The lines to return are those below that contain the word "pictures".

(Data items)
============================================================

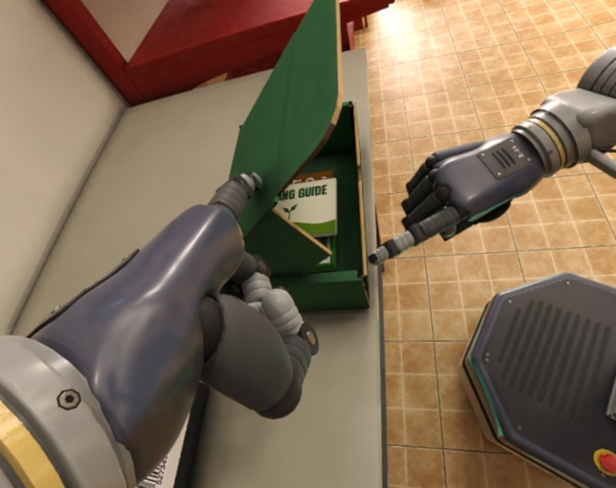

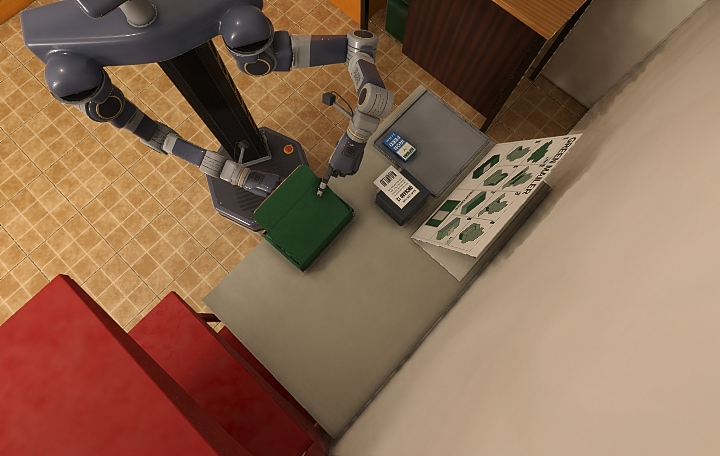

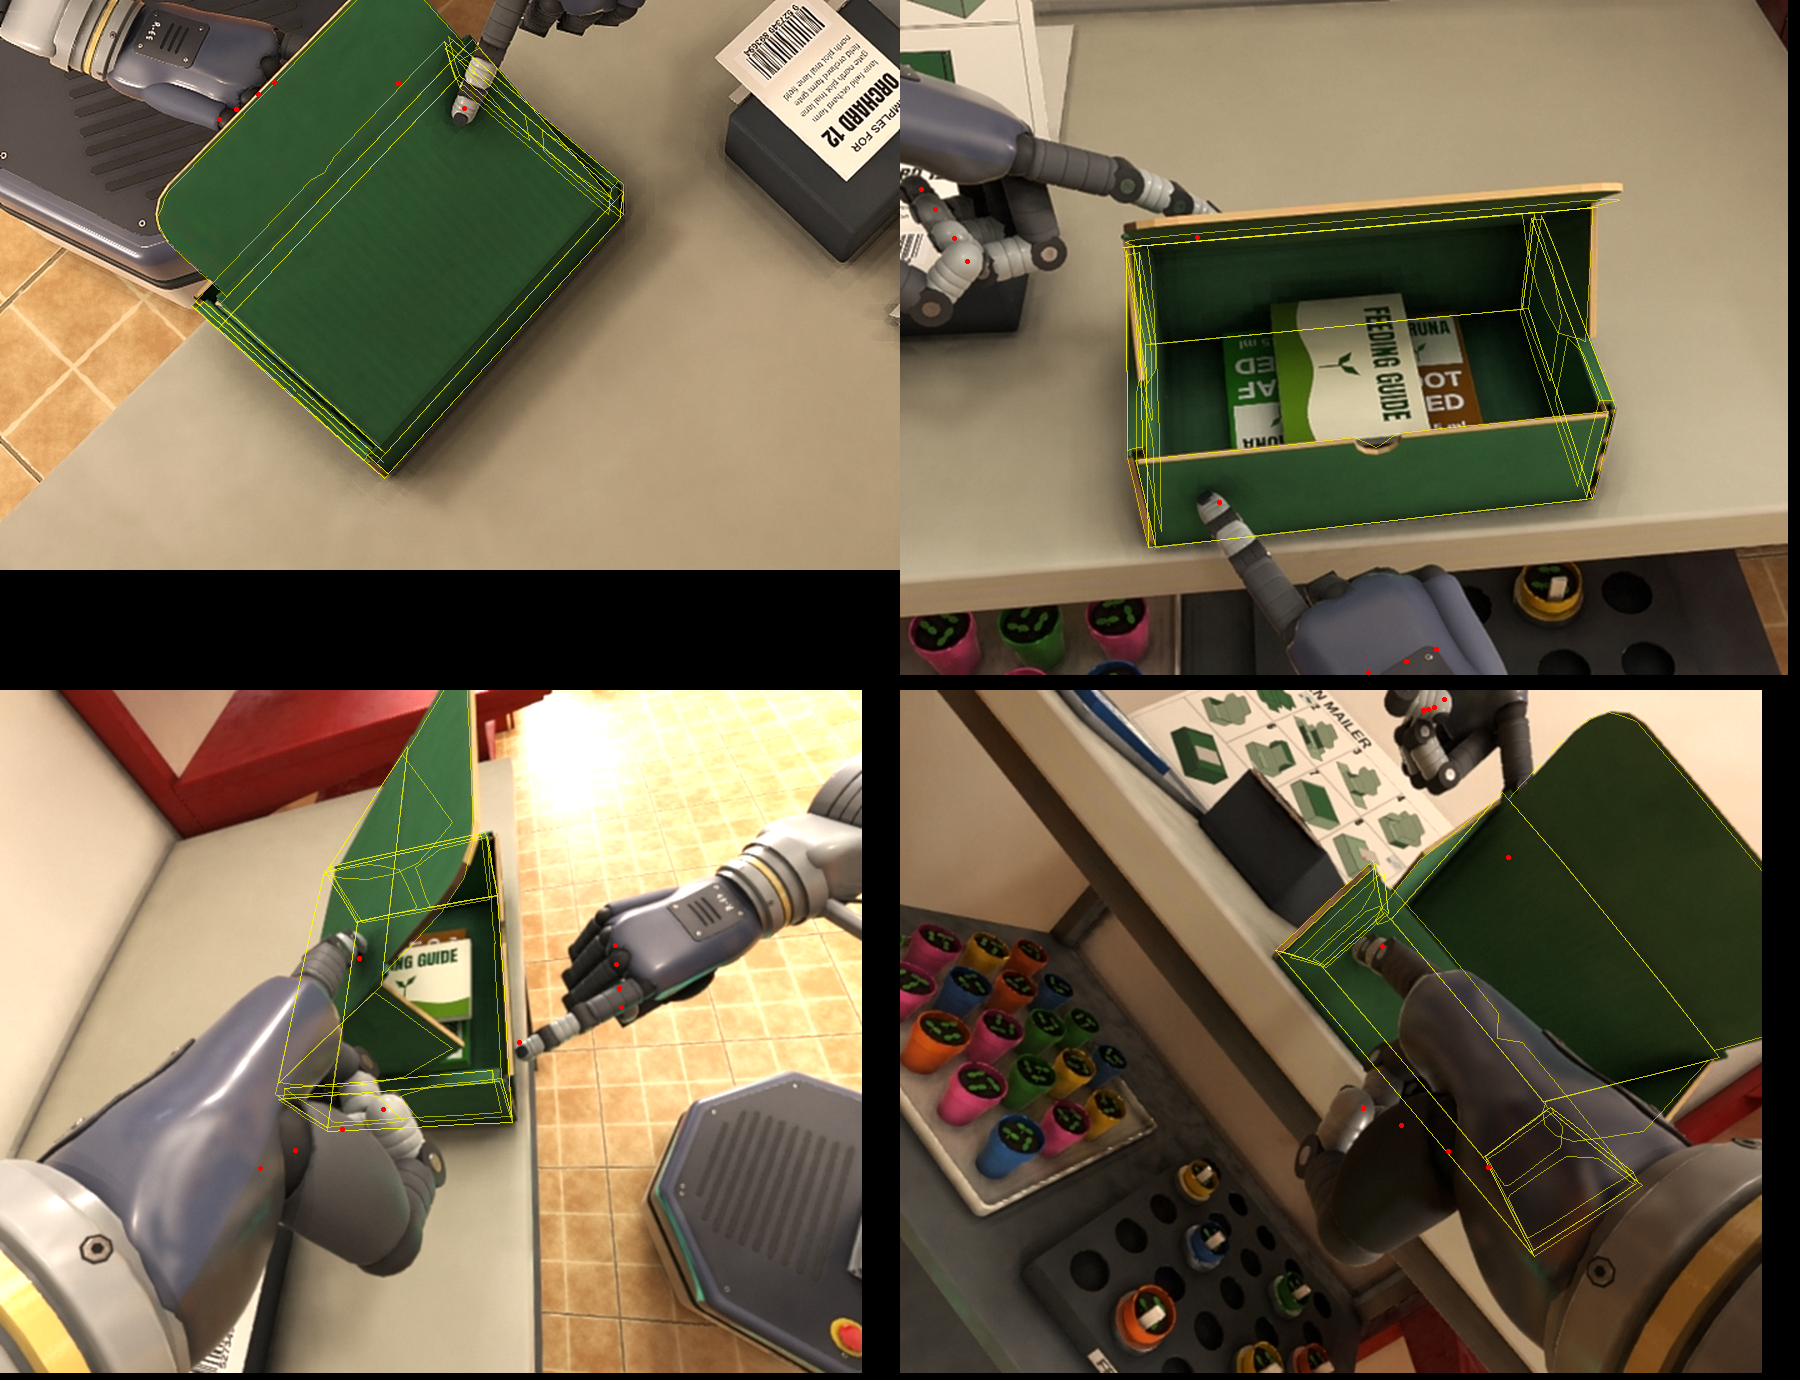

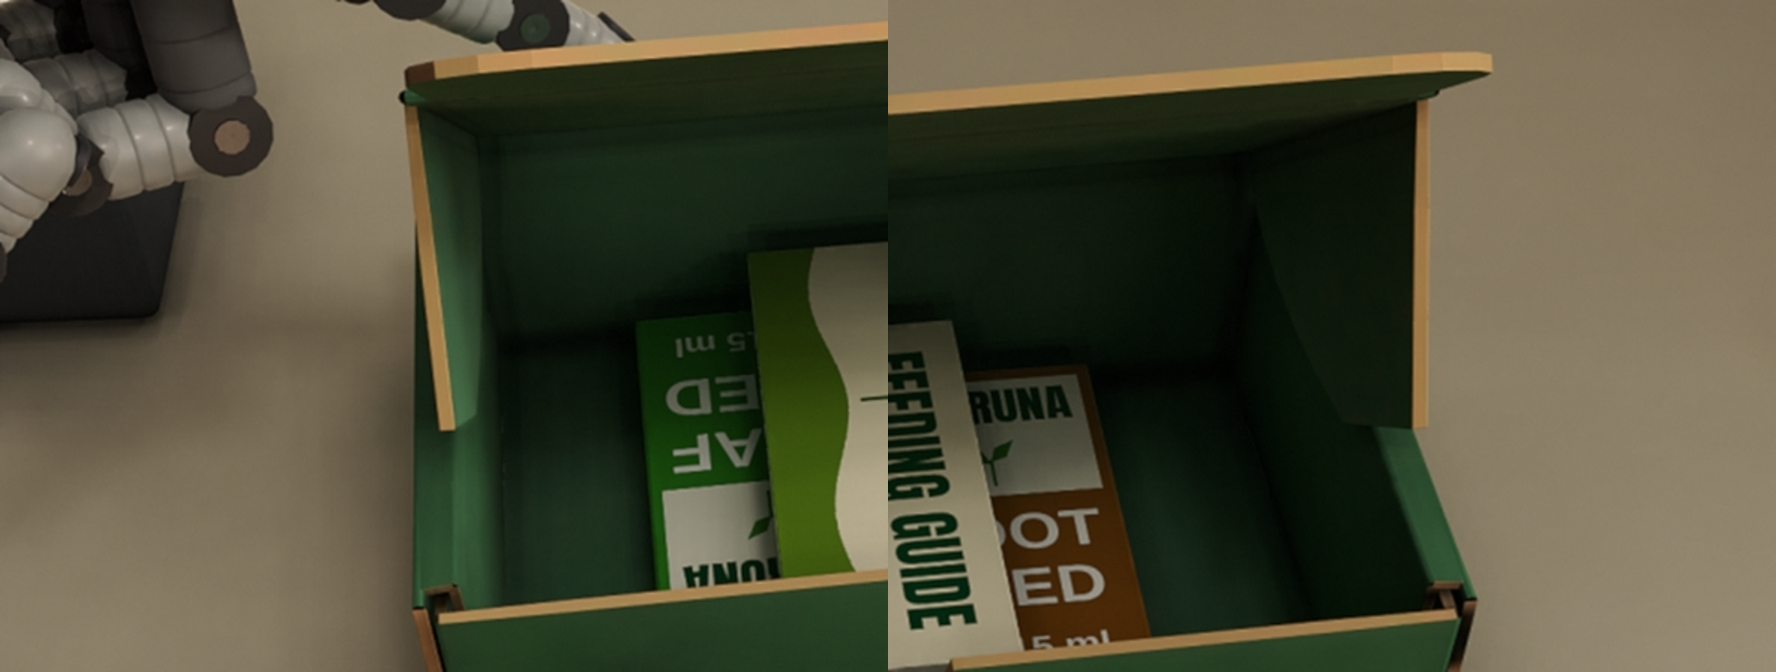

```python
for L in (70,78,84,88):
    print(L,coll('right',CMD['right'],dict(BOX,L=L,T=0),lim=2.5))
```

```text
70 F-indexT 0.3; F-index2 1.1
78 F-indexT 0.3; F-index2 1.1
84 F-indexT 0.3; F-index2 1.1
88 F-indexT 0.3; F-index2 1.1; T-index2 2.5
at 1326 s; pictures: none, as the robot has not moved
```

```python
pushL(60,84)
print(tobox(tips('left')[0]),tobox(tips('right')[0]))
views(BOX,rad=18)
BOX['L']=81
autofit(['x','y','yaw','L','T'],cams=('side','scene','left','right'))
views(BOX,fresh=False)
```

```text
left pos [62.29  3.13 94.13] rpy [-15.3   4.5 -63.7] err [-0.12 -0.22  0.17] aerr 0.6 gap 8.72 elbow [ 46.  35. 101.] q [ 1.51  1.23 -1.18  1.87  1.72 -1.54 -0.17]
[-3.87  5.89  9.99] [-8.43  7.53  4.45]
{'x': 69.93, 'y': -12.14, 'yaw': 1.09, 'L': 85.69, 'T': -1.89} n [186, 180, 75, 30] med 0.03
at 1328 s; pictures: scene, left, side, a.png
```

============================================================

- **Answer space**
at 1326 s; pictures: none, as the robot has not moved
at 1328 s; pictures: scene, left, side, a.png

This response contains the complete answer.